This week, the Reimagine New York Commission — a group of 16 leaders convened by the State of New York and chaired by Schmidt Futures Co-Founder Eric Schmidt — released its final report, Action Plan for a Reimagined New York.
Focused on three critical areas — connectivity, telehealth, and work — the Commission is advancing 21 actionable recommendations, the majority of which are already being implemented by the State and external partners.
These policy proposals and initiatives were developed alongside New Yorkers. The Commission held more than 40 listening sessions, community conversations, and roundtables with residents across the state; conducted hundreds of interviews with community leaders, advocates, and experts; and administered three surveys that engaged thousands of New Yorkers.
Below are just a few of the many New Yorkers from whom the Commission heard, and whose perspectives helped the Commission develop initiatives to reduce the digital divide, improve access to healthcare, and create more and better employment in an increasingly digital economy.
Telehealth and Improving Access to Quality Healthcare
Carolyn English, Lower East Side, New York City
“The COVID-19 pandemic has increased pressure to improve access to telehealth care for seniors in my community. As a volunteer Community Nurse, I am making an effort to increase intergenerational communication to help seniors navigate technology so they can better meet their health needs.”
During the pandemic, community nurse Carolyn English set up a telehealth computer lab in her building, where she recruited young people to help senior residents access remote healthcare.
Dr. Jamie Loehr, Ithaca
“If insurance pays less for a telehealth visit, it would not make sense for my office to offer telehealth on an equal footing with in-person visits in the office. Talking is sometimes the most important part of the visit, so telehealth is the most efficient way to serve the patient. I would trust the provider to recognize when an in-person visit is necessary.”
Dr. Jamie Loehr is a family physician in Ithaca.

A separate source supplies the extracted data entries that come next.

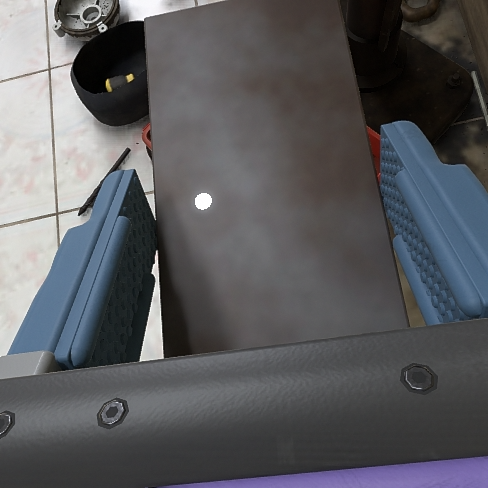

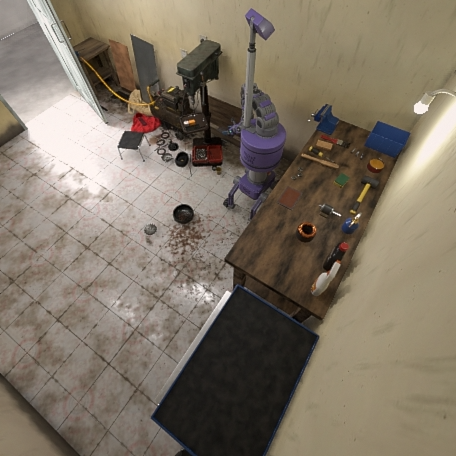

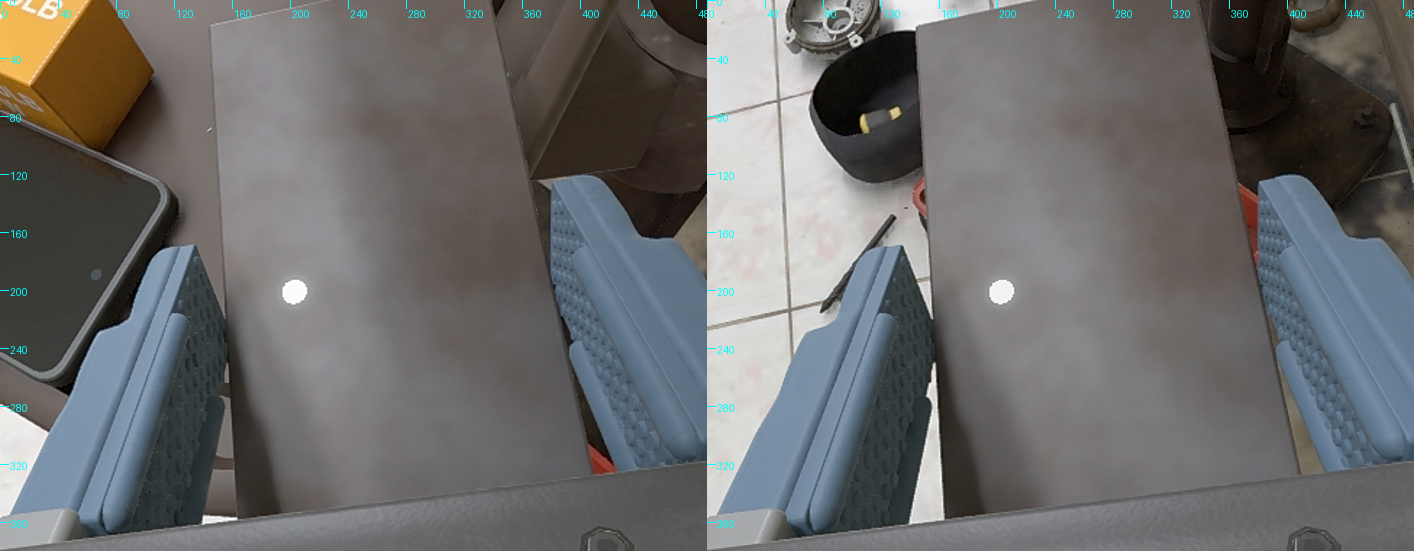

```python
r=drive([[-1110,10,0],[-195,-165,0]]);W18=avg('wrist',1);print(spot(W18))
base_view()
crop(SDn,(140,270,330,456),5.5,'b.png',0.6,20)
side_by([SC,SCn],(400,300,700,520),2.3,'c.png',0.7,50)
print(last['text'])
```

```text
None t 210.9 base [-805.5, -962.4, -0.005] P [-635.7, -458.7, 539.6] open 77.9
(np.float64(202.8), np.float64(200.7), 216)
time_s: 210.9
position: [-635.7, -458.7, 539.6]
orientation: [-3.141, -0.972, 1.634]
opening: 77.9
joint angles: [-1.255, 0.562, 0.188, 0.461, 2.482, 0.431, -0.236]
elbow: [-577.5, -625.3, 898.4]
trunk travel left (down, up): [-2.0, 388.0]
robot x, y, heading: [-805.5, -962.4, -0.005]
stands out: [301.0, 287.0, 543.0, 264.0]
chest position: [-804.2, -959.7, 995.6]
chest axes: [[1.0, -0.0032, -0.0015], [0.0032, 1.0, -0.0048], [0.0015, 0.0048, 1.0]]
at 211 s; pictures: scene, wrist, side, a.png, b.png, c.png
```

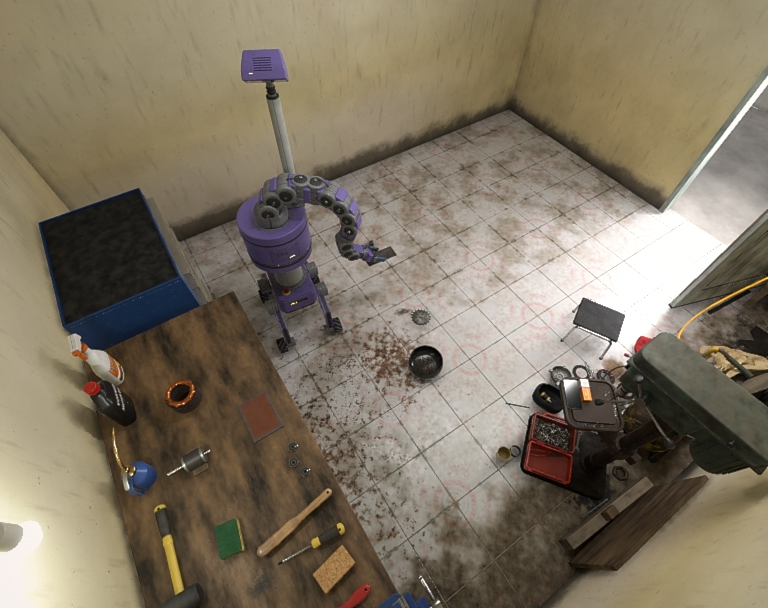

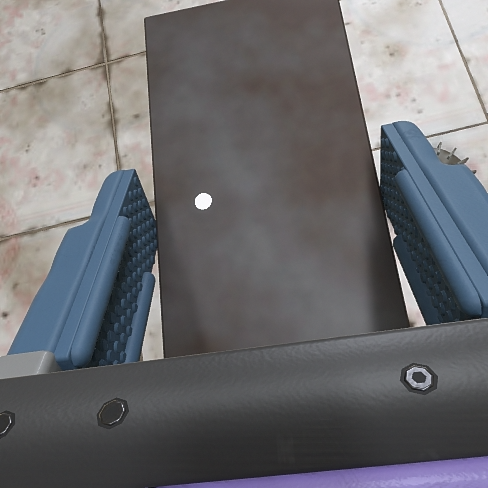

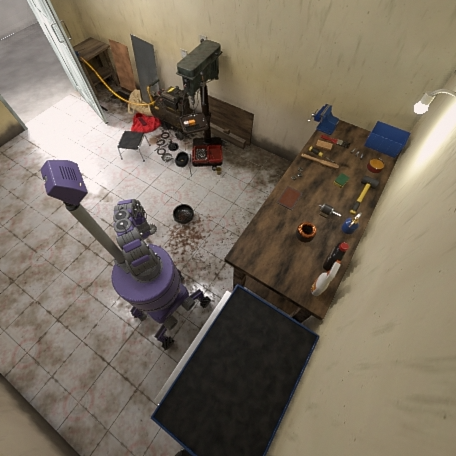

He is also the Chairperson of the Primary Care Operations and Care Management Committee for Cayuga Health Partners.
Work and Expanding Opportunity in a Digital Economy
Annmarie Lanesey, Albany
“In today’s rapidly expanding online and on-demand world — and amid its growing impact on nearly every aspect of society, from education and the economy to workforce development and community engagement — building a digital and data literate workforce is an imperative. There is immense talent, aptitude and potential hidden in underserved individuals throughout our communities, and by helping more people prepare for jobs in high tech, we can shift the mindset about who can work in technology, open the doors to lucrative career opportunities, and truly change lives.”
Annmarie Lanesey is the founder and CEO of Albany Can Code, a nonprofit working to build a more inclusive and vibrant tech talent pipeline and tech sector workforce in New York’s Capital Region and across the state.
Dawn Kelly, Jamaica, Queens
“Small business owners are facing myriad challenges right now. First the basics — meeting rent, salaries, utilities, taxes, insurance and vendor demands — and then navigating everything else. And on top of that, because of COVID, everything costs more, especially PPE. The small business community needs the State to build public private partnerships and innovative concepts to provide safety nets for small business owners. We would also benefit from a NYS entrepreneur/small business-owner community where proprietors could engage each other and share best concepts and practices. There’s so much support that we need right now.”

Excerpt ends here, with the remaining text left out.